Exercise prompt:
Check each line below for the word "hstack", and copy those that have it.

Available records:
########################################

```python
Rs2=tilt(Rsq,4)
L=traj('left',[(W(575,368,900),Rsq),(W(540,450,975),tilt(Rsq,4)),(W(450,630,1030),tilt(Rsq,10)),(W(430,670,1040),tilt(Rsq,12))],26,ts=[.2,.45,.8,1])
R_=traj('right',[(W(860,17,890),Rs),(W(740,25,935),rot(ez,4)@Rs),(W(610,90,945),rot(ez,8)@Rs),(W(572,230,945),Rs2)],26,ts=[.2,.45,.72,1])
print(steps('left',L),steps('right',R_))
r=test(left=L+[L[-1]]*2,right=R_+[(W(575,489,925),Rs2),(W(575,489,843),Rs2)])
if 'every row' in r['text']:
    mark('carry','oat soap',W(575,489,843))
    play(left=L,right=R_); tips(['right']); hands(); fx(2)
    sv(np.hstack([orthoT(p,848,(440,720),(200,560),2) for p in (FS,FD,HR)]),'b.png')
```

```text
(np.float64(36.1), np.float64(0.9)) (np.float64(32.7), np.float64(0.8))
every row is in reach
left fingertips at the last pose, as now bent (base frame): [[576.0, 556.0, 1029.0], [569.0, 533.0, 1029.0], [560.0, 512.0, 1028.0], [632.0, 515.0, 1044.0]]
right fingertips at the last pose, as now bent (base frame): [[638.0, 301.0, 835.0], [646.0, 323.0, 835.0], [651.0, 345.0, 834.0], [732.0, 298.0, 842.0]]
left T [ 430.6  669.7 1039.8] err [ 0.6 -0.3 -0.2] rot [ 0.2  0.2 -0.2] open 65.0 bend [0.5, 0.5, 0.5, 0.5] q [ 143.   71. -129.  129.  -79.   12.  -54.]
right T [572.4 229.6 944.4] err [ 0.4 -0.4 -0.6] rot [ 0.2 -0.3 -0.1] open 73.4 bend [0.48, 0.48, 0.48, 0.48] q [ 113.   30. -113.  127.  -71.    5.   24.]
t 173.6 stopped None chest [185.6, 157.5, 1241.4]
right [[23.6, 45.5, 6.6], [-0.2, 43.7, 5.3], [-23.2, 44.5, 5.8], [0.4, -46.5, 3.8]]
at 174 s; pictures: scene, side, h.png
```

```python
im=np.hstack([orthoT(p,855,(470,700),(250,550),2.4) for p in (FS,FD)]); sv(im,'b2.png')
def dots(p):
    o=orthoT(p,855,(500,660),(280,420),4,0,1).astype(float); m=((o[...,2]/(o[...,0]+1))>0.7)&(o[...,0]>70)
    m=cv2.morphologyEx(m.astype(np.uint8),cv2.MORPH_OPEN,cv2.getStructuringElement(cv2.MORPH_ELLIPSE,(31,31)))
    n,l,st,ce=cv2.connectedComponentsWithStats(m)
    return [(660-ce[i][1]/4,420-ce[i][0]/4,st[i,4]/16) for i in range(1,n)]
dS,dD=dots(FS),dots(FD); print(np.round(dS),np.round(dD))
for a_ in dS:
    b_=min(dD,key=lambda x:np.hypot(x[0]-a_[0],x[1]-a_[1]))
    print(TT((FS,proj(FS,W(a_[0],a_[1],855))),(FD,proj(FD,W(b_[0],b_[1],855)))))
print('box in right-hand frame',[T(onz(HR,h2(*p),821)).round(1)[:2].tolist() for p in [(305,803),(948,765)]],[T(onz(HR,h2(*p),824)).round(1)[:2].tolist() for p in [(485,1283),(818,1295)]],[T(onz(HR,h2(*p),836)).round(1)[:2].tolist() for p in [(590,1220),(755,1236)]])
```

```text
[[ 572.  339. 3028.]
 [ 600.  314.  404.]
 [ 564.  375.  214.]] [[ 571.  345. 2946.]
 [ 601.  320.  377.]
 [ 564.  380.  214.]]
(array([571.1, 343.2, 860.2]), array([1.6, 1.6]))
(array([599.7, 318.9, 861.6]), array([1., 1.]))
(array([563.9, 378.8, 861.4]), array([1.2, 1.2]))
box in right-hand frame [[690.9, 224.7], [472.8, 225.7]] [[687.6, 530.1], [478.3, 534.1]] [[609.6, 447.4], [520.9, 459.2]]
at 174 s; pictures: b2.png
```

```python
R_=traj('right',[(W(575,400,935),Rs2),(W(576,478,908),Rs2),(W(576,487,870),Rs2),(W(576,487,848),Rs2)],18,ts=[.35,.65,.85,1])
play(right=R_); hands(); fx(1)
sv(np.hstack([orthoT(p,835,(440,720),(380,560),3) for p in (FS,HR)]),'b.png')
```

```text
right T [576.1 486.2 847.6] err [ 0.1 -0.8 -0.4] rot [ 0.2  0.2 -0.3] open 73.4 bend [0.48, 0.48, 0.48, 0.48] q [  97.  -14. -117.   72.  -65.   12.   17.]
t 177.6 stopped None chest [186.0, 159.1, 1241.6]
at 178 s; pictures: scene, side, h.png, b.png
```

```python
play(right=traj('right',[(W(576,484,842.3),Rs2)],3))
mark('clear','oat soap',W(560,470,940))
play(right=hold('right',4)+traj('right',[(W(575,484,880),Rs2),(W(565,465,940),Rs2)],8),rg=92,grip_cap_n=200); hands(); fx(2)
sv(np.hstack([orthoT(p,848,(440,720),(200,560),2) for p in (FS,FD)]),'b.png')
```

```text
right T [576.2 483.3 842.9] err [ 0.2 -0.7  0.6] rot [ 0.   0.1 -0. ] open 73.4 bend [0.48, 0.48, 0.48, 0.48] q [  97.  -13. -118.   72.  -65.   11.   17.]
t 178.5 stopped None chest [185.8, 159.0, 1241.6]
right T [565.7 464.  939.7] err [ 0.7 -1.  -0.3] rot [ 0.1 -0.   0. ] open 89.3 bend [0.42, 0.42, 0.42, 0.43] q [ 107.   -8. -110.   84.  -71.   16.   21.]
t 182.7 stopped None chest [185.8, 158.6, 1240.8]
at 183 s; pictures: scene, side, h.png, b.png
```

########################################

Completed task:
    sv(np.hstack([orthoT(p,848,(440,720),(200,560),2) for p in (FS,FD,HR)]),'b.png')
im=np.hstack([orthoT(p,855,(470,700),(250,550),2.4) for p in (FS,FD)]); sv(im,'b2.png')
sv(np.hstack([orthoT(p,835,(440,720),(380,560),3) for p in (FS,HR)]),'b.png')
sv(np.hstack([orthoT(p,848,(440,720),(200,560),2) for p in (FS,FD)]),'b.png')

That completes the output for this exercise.